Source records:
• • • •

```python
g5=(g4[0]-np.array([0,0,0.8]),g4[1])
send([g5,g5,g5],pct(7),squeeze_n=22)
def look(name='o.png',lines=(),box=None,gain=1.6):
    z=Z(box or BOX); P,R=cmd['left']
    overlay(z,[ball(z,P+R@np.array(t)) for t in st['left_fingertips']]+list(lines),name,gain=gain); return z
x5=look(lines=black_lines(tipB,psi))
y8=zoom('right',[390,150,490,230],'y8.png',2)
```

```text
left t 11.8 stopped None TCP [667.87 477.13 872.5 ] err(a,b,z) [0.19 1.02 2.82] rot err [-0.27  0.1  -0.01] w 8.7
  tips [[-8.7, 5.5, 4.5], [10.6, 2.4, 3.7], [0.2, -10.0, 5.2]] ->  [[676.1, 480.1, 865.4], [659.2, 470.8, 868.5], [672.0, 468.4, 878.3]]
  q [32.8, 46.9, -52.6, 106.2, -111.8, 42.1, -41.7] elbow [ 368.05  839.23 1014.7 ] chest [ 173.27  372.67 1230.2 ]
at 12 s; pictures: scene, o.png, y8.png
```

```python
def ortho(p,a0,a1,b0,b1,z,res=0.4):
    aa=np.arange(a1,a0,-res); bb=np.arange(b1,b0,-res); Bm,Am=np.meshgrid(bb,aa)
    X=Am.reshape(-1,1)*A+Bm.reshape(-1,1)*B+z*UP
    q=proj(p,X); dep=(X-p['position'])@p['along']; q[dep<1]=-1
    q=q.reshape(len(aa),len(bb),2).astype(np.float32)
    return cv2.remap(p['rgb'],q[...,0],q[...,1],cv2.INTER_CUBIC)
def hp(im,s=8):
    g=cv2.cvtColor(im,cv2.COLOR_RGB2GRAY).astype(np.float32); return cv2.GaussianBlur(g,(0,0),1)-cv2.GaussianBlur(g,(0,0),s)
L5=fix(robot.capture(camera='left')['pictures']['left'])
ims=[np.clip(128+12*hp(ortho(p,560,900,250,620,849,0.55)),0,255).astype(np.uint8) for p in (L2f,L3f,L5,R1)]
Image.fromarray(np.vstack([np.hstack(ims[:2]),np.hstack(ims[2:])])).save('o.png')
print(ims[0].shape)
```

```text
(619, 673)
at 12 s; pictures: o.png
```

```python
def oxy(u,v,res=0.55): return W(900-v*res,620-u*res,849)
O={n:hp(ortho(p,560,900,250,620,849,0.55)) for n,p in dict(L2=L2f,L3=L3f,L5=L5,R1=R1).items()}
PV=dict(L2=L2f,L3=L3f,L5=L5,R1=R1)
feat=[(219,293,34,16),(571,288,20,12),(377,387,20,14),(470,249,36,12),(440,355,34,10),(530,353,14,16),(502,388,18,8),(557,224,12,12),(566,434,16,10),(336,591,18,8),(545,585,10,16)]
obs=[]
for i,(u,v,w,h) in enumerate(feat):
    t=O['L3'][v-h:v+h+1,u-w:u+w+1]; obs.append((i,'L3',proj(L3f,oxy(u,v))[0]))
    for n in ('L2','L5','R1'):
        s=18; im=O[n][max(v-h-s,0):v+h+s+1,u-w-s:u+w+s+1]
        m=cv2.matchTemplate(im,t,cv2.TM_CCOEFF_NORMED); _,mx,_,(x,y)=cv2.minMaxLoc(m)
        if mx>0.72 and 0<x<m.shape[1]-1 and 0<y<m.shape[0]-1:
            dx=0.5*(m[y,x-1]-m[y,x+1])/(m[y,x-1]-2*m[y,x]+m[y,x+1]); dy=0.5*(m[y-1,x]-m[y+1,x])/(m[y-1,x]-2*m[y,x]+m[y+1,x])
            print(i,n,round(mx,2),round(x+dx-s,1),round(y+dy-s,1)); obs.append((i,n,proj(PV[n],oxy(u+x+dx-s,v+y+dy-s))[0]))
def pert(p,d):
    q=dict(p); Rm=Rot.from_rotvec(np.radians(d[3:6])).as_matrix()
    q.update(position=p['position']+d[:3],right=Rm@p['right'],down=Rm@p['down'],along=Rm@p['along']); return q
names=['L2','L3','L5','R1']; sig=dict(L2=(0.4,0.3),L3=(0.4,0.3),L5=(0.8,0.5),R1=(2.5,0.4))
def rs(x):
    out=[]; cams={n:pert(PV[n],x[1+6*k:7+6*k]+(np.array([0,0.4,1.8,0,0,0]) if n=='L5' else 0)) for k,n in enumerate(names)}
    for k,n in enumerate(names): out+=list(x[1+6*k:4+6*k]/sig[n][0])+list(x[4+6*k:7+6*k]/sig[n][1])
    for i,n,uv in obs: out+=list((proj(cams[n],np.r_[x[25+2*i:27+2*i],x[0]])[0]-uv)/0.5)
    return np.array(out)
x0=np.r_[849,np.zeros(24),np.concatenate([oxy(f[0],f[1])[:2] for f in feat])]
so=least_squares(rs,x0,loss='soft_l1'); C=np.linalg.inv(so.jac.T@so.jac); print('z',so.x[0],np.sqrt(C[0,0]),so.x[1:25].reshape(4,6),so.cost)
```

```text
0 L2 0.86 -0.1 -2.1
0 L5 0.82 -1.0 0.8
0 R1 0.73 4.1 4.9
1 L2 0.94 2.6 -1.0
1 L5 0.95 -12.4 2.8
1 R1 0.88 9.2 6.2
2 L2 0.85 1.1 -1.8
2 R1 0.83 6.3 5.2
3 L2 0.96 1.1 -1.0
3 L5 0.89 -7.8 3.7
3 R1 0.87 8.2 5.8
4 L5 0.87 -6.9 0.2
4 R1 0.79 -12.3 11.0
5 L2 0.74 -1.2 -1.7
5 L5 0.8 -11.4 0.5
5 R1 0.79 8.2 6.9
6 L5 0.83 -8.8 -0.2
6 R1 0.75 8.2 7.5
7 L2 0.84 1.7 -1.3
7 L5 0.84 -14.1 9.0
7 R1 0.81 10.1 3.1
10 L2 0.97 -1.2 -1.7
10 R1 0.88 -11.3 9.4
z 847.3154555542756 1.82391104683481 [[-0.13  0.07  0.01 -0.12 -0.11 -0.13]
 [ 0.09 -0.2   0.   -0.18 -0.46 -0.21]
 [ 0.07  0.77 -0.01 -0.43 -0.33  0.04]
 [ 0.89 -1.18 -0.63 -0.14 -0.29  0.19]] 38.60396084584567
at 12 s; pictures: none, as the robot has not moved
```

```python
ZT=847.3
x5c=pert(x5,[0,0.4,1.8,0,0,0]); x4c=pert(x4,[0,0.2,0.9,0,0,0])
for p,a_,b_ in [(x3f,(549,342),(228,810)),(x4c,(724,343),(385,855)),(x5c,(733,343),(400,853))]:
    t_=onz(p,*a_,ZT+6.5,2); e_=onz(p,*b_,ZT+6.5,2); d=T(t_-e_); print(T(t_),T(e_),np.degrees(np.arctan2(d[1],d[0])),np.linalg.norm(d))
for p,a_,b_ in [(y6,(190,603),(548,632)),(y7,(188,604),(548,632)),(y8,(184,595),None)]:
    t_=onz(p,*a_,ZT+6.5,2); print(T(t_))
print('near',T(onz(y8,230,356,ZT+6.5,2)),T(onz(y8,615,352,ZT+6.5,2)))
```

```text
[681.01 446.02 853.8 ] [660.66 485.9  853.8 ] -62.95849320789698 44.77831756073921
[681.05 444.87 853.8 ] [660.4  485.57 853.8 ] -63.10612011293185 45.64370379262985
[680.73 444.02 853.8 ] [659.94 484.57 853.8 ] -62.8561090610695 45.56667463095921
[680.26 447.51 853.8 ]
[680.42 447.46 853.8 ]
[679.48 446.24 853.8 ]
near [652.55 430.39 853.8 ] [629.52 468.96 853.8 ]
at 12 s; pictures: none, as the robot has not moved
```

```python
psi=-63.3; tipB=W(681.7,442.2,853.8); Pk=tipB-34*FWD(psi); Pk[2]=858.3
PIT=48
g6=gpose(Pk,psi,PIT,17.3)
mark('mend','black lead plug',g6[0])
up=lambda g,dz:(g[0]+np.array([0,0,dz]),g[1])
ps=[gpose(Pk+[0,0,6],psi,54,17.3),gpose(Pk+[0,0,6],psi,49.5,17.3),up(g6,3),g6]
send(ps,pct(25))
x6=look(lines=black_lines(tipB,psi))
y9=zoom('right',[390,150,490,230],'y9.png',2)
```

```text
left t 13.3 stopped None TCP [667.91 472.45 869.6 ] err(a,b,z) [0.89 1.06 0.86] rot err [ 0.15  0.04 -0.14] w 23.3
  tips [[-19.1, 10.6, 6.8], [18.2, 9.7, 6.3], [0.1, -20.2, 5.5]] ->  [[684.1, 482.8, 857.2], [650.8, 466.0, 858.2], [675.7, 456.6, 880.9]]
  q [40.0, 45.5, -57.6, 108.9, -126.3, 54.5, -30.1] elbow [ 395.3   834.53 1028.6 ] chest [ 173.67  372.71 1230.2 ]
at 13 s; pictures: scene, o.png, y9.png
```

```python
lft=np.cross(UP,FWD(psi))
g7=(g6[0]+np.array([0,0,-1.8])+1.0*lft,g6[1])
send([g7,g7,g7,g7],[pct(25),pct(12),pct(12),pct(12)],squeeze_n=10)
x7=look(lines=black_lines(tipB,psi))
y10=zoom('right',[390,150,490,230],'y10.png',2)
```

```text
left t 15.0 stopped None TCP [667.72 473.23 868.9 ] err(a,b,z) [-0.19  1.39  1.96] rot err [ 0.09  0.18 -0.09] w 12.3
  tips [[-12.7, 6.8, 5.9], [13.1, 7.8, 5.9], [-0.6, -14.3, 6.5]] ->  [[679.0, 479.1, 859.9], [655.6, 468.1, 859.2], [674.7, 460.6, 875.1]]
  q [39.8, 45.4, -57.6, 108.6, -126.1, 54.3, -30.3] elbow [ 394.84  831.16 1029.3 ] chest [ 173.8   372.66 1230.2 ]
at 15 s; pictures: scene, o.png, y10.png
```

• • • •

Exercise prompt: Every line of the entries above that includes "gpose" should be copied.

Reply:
g6=gpose(Pk,psi,PIT,17.3)
ps=[gpose(Pk+[0,0,6],psi,54,17.3),gpose(Pk+[0,0,6],psi,49.5,17.3),up(g6,3),g6]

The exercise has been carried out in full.